10月12日、「実践的ビジネスエンジニアリングコース専門科目Ⅱ」(担当教員:小林英夫教授・長島剛教授、履修人数:11名)の授業にゲスト講師として京西テクノス株式会社(本社:東京都多摩市)代表取締役社長 臼井努様をお招きし、「組織戦略」をテーマにご講演いただきました。
臼井様は大手電機メーカー勤務を経て、医療・計測装置等のメンテナンスサービス会社である京西テクノス株式会社をゼロから立ち上げました。
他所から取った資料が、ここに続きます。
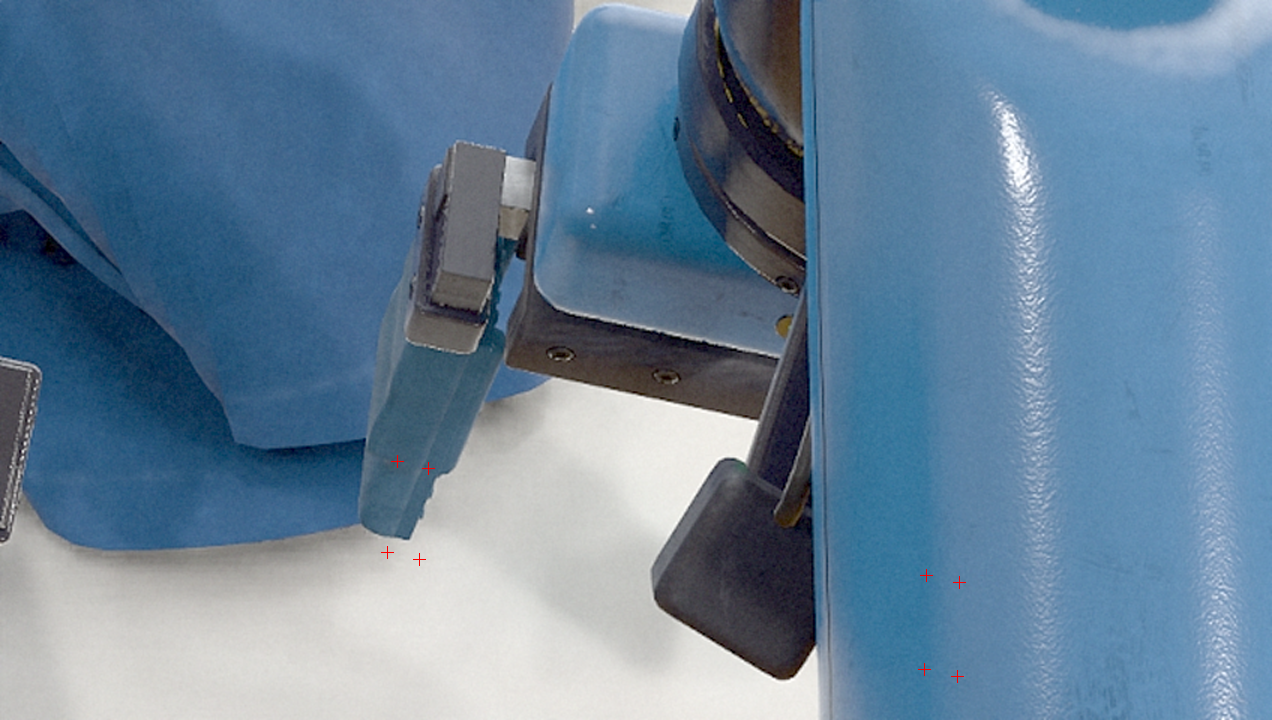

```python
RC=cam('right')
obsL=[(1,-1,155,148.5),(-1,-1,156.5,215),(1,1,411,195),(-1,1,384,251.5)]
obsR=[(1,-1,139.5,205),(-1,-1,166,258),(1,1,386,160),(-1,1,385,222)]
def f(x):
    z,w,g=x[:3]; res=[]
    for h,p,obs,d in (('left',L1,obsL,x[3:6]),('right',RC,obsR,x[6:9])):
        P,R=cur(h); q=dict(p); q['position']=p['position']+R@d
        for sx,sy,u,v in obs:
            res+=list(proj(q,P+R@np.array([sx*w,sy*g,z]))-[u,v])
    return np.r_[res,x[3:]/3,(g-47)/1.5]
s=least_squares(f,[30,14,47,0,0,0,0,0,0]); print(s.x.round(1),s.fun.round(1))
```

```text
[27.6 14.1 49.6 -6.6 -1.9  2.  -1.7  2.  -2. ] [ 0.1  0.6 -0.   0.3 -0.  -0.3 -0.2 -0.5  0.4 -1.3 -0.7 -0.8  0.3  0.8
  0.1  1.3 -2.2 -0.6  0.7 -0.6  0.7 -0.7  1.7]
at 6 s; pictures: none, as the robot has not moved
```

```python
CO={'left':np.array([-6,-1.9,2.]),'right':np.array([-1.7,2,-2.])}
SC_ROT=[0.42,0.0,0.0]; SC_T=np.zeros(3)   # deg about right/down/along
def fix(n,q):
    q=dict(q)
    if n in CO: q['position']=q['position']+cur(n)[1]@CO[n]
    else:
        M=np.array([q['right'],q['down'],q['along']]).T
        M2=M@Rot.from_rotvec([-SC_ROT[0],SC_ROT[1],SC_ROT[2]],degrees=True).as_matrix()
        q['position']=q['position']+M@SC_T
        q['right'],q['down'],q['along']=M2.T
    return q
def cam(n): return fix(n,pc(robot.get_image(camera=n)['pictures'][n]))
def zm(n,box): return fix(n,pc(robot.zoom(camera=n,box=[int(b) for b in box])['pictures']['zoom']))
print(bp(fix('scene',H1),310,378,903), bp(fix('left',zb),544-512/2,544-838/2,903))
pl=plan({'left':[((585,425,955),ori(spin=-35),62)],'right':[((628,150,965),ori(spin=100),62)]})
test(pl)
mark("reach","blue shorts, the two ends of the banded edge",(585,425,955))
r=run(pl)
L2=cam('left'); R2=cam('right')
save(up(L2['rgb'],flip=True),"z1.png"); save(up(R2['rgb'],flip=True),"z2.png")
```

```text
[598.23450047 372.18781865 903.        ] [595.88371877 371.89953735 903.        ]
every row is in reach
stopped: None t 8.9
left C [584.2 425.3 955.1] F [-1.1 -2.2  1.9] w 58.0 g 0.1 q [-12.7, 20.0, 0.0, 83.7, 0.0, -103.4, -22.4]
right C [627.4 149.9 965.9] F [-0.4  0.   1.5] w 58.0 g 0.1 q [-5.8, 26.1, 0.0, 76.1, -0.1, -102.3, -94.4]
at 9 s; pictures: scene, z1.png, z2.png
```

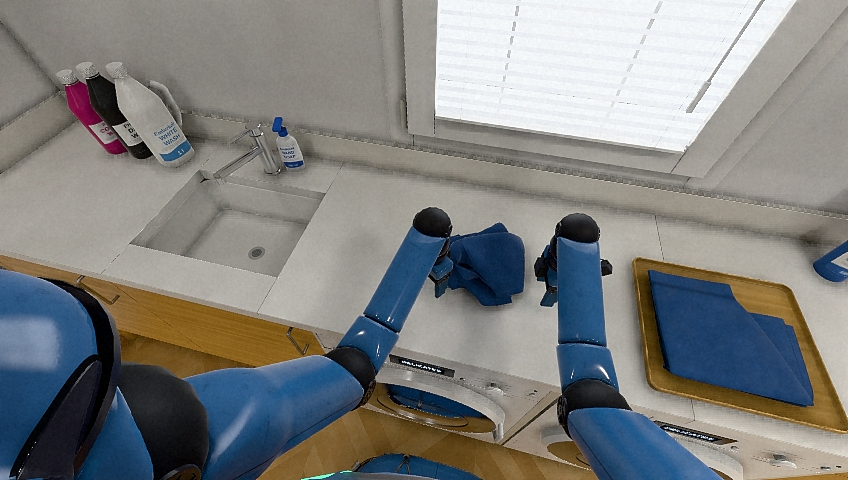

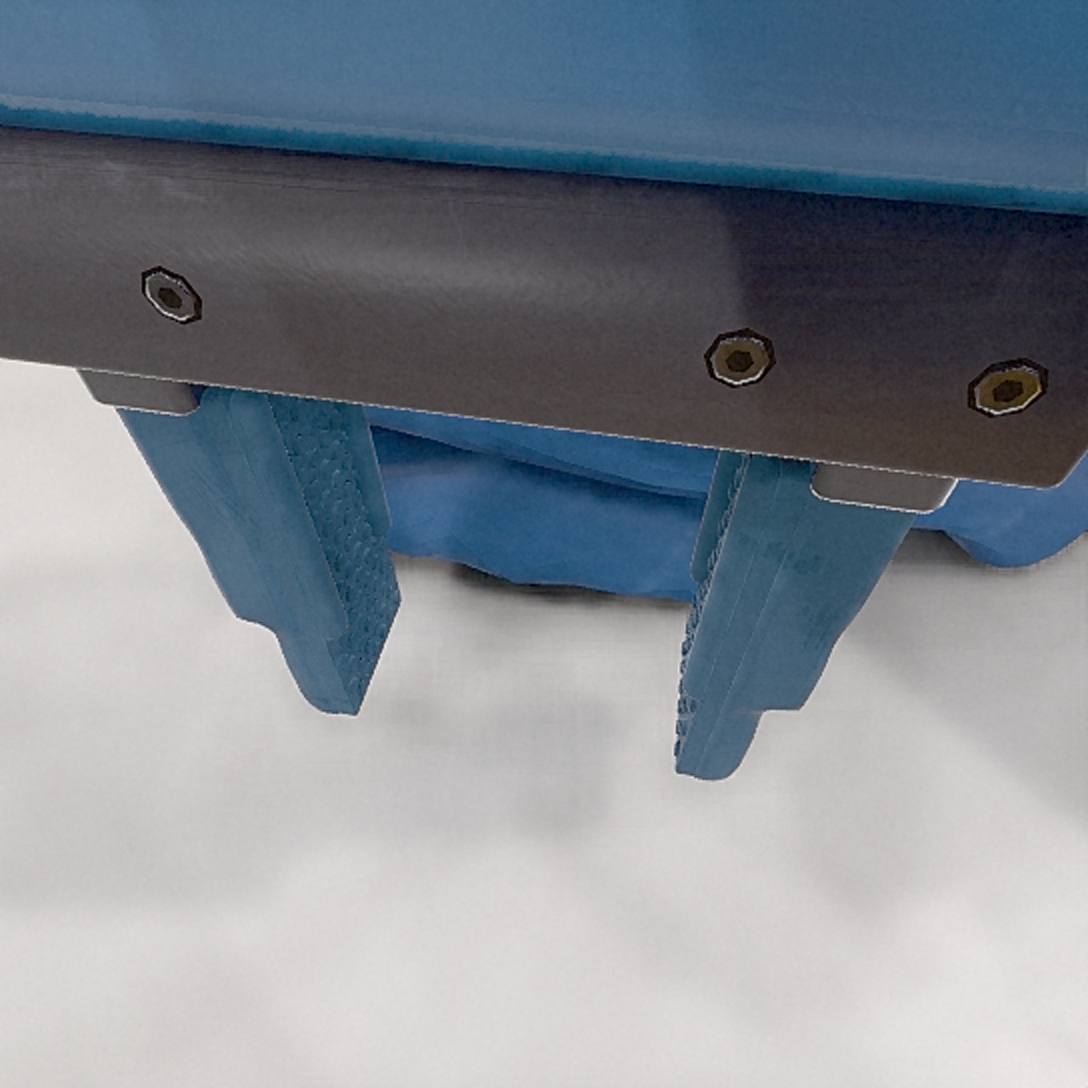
製造メーカー問わず、装置の修理や再設計を行うトータルマルチベンダーサービスのビジネスモデルで、装置を長く使い続け廃棄物を減らすことで地球環境保全にも貢献できるとのことです。また、ハブ空港に直結した保税工場を持ちグローバルサービスにも重点を置いているとのことでした。国内には競合する企業は無く、売上高100億円超のグローバルニッチトップ企業100選に選定されたとのことです。
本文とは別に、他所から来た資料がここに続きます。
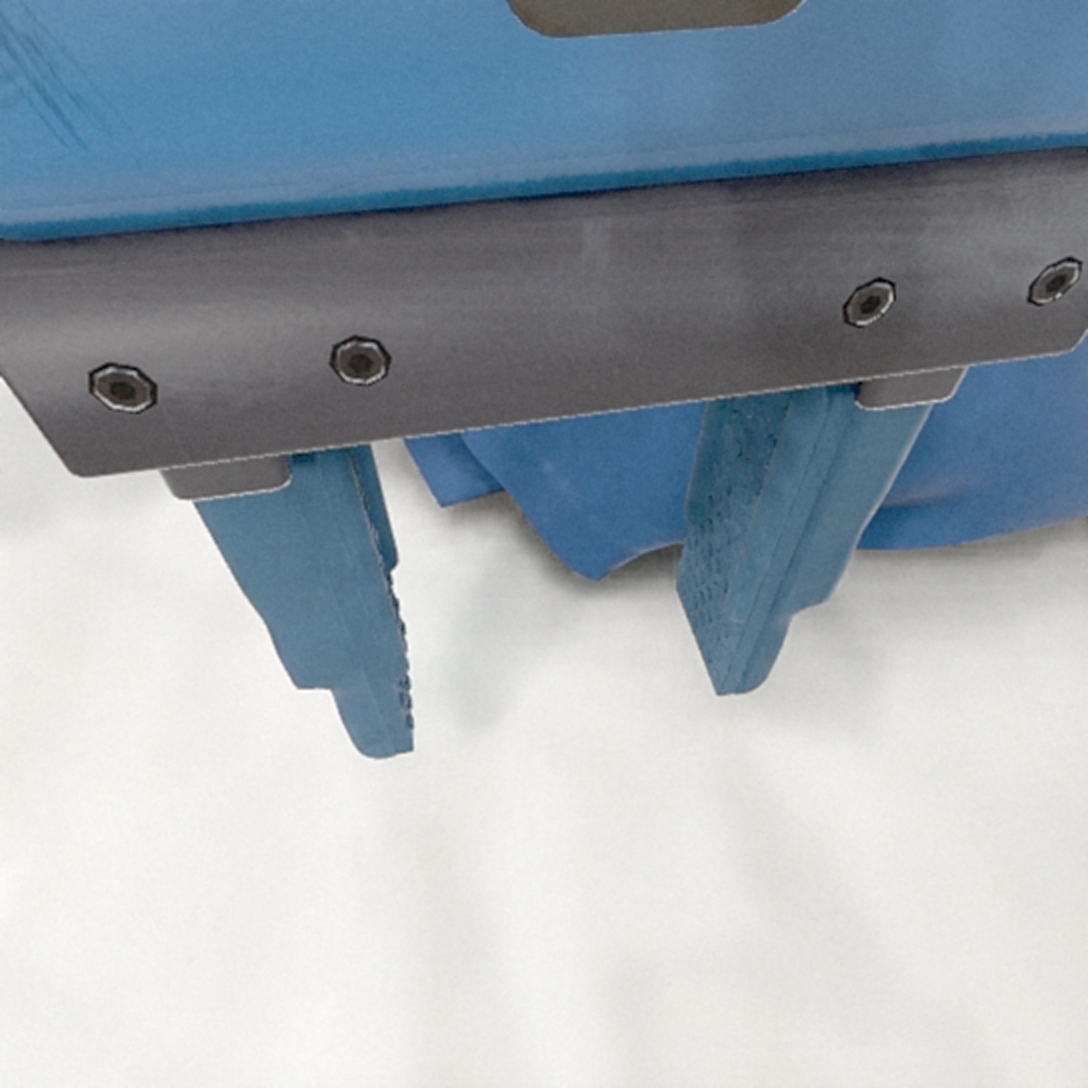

講義では最初に、大企業と中小企業の社員ひとりが担当する仕事や責任範囲、報酬等を比較し、企業人として本当にやりたいことができる規模は所謂中小企業ではないかとされました。また昨今、総合電機メーカーの専門メーカー指向が顕著で、中小企業がM&Aにより大企業の特定分野の部門を併合し仕事の幅、ボリューム確保、優秀な人財確保を実現する例が見られるとされました。京西テクノスにおいても日本電気、富士通の機器校正ビジネス部門を融合し、コアのビジネスとして強化できたとのことです。一方で、移籍者のモチベーション維持・向上、年功序列体制から能力重視への転換、これまでの別会社同士の風土の調和など、意識改革にご苦労をされたそうです。最後に、年間4回実施している全社員参加による全体ミーティングについてご紹介いただきました。会社の方向性や、新たなビジネスについて臼井社長自ら説明する場を設けるとともに、時節に応じて、餅つき会、肉祭り、著名人による講演会等を同時開催することで、社員同士のコミュニケーションの活性化、人と人の繋がりの機会を創り出すなど工夫されているとのことでした。遠隔地に勤務する社員同士が顔と顔を突き合わせてお互いに知り合うことで、アナログ的な手法ではあるが、これ無しでは組織マネジメントは前に進まないとのことでした。
質疑応答では、「オンリーワンを目指すビジネスのリスクは何でしょうか?」、「トータルマルチベンダーサービスの弱点はあるのでしょうか?」、「M&Aで特に苦労されたことは何でしょうか?」など多くの質問が寄せられ、活発な議論が行われました。